To be downstream is to wonder how people are treating the river as that water flows to us. We might realize our interdependence with people upstream and with the river.

To be downstream is also to realize we are upstream from others. They too might wonder about our respect for this river before it gets to them.

To be downstream is not just a matter of geography, it’s also a matter of chronology. If time is said to flow like a river, then we are downstream from the original people of this land; the Sauk and Meskwaki, the Kickapoo and Dakota. Their stories have been too often disregarded and submerged, but we can hear them today as they cry out: Mni Wiconi! – water is life!

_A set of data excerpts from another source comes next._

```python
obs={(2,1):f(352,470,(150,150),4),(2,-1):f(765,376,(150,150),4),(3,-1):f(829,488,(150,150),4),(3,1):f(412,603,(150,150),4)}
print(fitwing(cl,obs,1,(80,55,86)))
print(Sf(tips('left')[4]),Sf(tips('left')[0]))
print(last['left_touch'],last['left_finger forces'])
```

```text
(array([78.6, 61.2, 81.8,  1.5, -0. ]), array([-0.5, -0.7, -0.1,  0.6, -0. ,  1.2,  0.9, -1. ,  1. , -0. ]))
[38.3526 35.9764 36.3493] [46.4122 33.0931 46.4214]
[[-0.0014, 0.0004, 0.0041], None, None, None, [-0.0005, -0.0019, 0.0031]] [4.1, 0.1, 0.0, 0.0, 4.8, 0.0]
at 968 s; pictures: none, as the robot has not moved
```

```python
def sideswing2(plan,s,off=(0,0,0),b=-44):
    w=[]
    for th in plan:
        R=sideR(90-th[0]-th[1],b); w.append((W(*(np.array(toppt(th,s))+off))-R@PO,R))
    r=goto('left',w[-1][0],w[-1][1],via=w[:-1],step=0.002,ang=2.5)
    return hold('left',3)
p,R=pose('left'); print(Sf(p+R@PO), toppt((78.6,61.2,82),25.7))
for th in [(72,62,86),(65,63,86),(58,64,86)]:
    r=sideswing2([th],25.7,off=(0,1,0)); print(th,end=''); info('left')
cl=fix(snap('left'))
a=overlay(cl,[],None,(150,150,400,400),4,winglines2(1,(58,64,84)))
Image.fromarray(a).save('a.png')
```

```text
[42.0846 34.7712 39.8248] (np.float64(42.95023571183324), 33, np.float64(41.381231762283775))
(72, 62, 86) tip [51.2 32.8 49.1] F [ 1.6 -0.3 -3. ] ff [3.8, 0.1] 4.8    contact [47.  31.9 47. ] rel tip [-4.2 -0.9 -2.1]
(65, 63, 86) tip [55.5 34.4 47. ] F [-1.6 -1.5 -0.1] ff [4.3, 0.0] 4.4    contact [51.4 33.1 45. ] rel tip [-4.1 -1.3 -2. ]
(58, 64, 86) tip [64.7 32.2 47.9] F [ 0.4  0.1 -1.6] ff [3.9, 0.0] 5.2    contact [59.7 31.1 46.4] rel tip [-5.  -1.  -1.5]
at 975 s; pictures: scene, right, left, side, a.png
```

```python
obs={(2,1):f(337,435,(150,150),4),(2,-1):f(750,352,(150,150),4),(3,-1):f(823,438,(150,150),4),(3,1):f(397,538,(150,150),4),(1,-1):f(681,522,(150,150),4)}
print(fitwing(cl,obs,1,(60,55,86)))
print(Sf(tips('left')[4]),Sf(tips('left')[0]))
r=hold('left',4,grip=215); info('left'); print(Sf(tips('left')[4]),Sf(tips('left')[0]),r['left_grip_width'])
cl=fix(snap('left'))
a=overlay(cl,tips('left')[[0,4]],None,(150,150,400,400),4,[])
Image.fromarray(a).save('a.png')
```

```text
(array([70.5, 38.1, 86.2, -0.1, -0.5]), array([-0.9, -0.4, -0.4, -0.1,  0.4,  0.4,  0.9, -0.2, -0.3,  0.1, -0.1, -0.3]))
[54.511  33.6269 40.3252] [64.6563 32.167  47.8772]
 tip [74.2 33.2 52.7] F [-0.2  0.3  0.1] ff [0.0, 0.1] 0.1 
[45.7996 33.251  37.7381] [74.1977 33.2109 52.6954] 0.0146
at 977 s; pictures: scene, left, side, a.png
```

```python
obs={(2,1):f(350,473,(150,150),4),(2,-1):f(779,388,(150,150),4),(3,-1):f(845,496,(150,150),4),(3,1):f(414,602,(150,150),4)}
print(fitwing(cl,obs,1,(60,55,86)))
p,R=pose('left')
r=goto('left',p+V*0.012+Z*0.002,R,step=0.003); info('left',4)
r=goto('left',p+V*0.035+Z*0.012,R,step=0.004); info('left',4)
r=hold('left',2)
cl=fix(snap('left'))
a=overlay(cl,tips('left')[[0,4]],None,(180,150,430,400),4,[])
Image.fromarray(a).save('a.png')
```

Our upstream ancestors have treasured and used and abused this river. What kind of ancestors will we be to our downstream descendants in the flow of time? Will they shake their heads or nod in approval at the way that we have treated this river?

There is a third aspect to we are all downstream: As we grow in relationship to the river and to each other, we look upstream to the systems that influence and affect the water. We are individuals, yes, but also inter-dependent members of a larger community and of larger systems: food and energy, transportation and recreation…

Let’s go upstream from our individual places to see how our communities and our systems are either helping and sustaining this life-giving river – or how we need to go upstream to fix destructive systems through policy and legislation by imagining new approaches to the way we live our lives – to working together to create the future we want for our water, for ourselves, for our communities.

We are all downstream: what does it mean to you? What will you do for each other and for the river?

Bio

Mike Klein, Ed.D. is Associate Professor and Program Director of Justice and Peace Studies at the University of St. Thomas, Minnesota USA. He teaches undergraduate courses in Leadership for Social Justice, Active Nonviolence, Qualitative Research, and Art for Social Justice. He teaches graduate courses on critical education in social movements, and the pedagogy of Paulo Freire. His research, publishing, and consulting focus on democratizing leadership, critical pedagogy, racial justice, and developing creative capacity. He is also a public artist working in sculpture, murals, and photography. Klein was a 2007 Bush Foundation Fellow and completed the James P. Shannon Leadership Institute in 2011. He develops personal and collective agency for structural and cultural transformation to advance social justice. His art portfolio is available at his personal website: https://mikekleinedd.wixsite.com/artportfolio.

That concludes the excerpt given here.